Theoretical models are effective for describing the physics of spherically symmetric bubble collapse, rebound and oscillation. However, for multi-bubble problems (bubble clouds) or near a solid wall, linear Bjerknes theory can only explain weak bubble interactions that do not lead to significant deviations from spherical bubble. Full-domain-based numerical methods are, in principle, capable of describing the nonlinear dynamics of bubble interactions in these inhomogeneous environments, but simulation of even a single bubble collapse poses significant computational challenges resulting from the inherent dynamical instability of such bubbles. We present an efficient and geometrically flexible numerical method to study bubble interactions. The method is build around a five-equation Eulerian diffuse-interface flow model, asymptotically reduced from Baer--Nunziato's compressible multi-fluid model within the 3D finite-volume framework.
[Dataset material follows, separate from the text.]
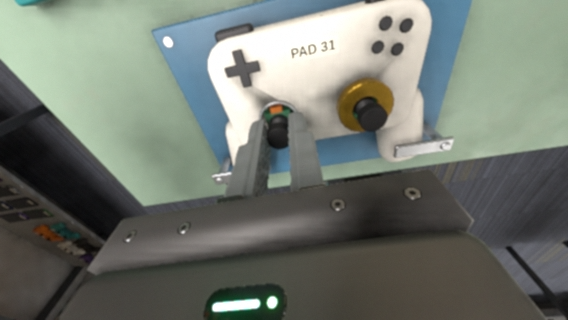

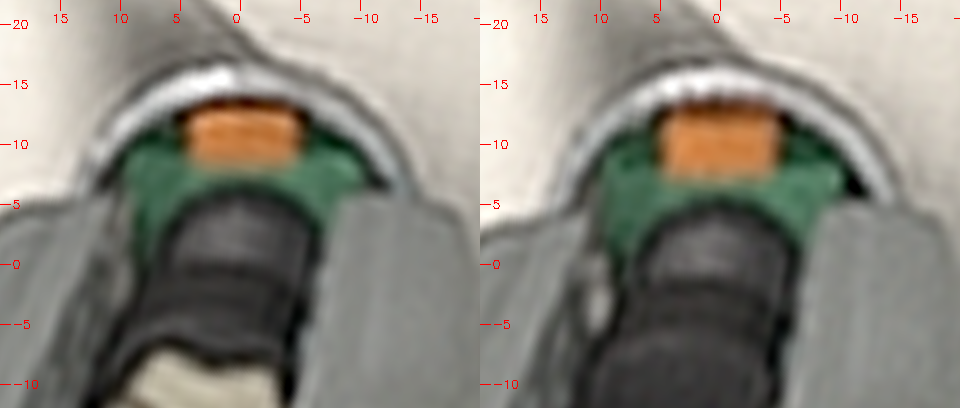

A consistent compression technique is developed to prevent the smearing of volume fraction and density across the interface. Upon being rigorously tested for spherically symmetric bubble collapses, we use it to simulate near-wall collapses. We show the distinctive formation of a torus bubble as the involuting jet from the distal surface penetrates the proximal surface. Preliminary results for multi-bubble interactions are also presented.